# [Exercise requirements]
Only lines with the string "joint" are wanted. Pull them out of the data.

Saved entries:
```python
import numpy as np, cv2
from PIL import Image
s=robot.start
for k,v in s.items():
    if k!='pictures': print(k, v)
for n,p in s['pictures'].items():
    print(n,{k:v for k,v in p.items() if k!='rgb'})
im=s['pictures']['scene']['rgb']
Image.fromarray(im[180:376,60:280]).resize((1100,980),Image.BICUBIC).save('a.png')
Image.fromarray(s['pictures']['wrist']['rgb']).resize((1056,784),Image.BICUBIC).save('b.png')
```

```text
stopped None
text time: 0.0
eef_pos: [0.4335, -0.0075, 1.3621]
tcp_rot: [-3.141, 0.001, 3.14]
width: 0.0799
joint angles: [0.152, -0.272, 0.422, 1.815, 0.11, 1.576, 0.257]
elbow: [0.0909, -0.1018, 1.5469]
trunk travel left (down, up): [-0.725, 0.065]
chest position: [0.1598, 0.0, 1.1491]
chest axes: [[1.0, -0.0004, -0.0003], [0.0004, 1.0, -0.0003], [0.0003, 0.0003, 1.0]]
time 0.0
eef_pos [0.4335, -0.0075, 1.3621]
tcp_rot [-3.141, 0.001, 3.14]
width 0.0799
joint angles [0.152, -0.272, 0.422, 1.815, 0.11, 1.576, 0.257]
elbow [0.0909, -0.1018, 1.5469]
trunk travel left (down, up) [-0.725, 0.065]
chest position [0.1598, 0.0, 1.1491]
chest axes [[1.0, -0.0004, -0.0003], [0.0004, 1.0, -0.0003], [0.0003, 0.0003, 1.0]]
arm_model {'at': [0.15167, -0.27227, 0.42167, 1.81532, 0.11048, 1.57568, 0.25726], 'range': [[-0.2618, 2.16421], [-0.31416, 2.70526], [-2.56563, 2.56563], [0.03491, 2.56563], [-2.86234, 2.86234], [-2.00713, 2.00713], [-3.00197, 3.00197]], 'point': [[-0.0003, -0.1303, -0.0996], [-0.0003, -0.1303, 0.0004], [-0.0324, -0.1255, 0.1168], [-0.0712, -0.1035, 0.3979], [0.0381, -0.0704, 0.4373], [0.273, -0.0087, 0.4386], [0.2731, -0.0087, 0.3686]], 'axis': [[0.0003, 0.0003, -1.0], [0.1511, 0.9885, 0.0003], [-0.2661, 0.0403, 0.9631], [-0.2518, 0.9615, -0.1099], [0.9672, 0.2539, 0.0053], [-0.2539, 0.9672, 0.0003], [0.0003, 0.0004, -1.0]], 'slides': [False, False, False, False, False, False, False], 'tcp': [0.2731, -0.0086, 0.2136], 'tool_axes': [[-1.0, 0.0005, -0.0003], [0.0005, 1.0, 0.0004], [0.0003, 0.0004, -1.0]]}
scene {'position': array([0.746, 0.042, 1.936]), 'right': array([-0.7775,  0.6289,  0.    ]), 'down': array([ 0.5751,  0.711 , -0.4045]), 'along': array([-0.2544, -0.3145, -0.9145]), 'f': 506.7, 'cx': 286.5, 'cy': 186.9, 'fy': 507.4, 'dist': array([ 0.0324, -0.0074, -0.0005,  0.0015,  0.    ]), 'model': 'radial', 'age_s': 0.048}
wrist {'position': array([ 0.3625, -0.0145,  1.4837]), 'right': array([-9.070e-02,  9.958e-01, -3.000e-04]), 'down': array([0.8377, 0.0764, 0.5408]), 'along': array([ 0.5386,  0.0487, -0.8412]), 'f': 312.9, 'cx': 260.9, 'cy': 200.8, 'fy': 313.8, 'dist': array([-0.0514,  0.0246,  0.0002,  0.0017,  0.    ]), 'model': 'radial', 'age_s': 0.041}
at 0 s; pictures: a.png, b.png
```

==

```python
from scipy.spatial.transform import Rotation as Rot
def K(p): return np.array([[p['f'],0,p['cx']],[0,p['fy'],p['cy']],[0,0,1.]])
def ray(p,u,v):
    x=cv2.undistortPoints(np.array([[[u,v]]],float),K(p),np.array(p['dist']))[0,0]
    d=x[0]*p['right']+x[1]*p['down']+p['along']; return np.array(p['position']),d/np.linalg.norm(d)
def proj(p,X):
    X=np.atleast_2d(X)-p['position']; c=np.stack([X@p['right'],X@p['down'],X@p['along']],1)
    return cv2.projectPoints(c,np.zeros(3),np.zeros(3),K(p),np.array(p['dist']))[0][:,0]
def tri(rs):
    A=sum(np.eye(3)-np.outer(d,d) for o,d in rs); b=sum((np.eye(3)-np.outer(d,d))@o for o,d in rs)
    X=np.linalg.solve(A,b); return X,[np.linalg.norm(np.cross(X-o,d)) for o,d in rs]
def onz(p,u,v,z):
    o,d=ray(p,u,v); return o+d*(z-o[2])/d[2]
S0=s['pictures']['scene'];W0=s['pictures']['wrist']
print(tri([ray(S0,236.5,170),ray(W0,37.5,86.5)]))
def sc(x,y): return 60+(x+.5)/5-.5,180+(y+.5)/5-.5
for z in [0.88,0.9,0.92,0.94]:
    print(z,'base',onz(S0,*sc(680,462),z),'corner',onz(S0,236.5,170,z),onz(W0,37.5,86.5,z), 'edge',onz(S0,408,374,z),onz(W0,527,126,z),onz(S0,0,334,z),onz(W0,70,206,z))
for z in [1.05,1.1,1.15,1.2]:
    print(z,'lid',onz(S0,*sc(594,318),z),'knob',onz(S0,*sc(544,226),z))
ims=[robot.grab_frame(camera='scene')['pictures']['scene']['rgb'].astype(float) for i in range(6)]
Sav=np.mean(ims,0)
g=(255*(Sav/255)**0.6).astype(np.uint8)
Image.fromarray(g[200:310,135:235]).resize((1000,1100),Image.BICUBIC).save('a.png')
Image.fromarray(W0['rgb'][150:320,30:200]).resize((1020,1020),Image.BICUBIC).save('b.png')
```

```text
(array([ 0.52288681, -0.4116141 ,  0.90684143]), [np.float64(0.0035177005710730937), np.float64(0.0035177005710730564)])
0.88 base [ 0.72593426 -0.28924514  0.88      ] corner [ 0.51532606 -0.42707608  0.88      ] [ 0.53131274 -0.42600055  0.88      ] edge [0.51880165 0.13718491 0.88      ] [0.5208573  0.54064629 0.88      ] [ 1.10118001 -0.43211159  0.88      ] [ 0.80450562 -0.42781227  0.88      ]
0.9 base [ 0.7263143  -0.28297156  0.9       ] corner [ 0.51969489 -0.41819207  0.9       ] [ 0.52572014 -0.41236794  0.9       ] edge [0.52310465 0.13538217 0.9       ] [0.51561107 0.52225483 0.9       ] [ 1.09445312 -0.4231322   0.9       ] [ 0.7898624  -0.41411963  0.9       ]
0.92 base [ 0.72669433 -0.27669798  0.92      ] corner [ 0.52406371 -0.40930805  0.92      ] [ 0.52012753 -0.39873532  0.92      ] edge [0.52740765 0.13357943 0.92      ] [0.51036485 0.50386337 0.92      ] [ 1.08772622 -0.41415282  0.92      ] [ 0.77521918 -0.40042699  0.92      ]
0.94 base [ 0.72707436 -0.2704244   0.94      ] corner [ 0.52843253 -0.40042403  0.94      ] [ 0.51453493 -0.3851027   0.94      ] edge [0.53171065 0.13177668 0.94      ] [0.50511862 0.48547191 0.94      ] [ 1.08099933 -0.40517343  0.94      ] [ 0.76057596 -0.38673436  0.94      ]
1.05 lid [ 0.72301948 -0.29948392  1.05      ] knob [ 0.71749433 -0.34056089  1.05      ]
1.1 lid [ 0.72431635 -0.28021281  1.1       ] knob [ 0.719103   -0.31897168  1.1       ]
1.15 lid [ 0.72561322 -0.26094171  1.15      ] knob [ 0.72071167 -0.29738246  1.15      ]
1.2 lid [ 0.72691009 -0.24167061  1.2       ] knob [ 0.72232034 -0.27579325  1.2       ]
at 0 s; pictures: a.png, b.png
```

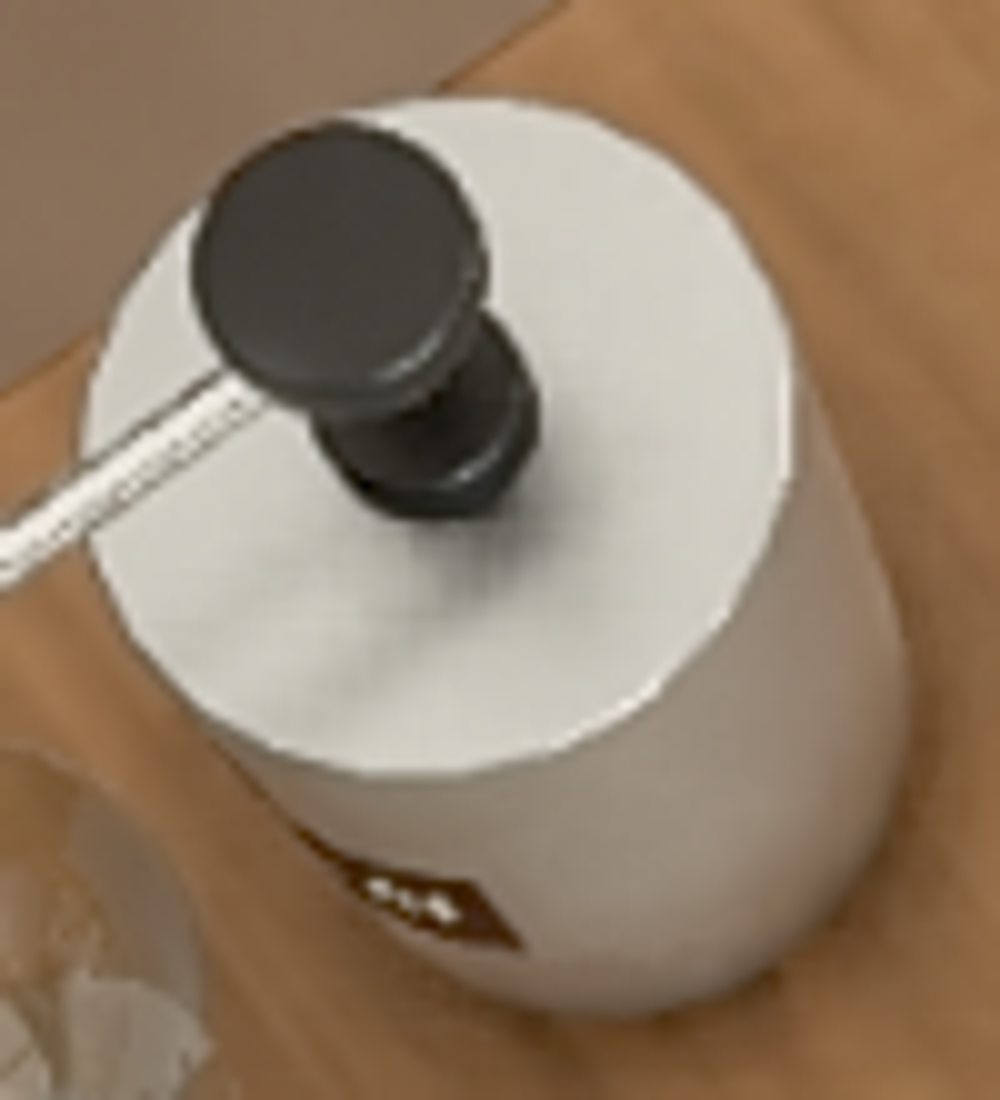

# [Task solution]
joint angles: [0.152, -0.272, 0.422, 1.815, 0.11, 1.576, 0.257]
joint angles [0.152, -0.272, 0.422, 1.815, 0.11, 1.576, 0.257]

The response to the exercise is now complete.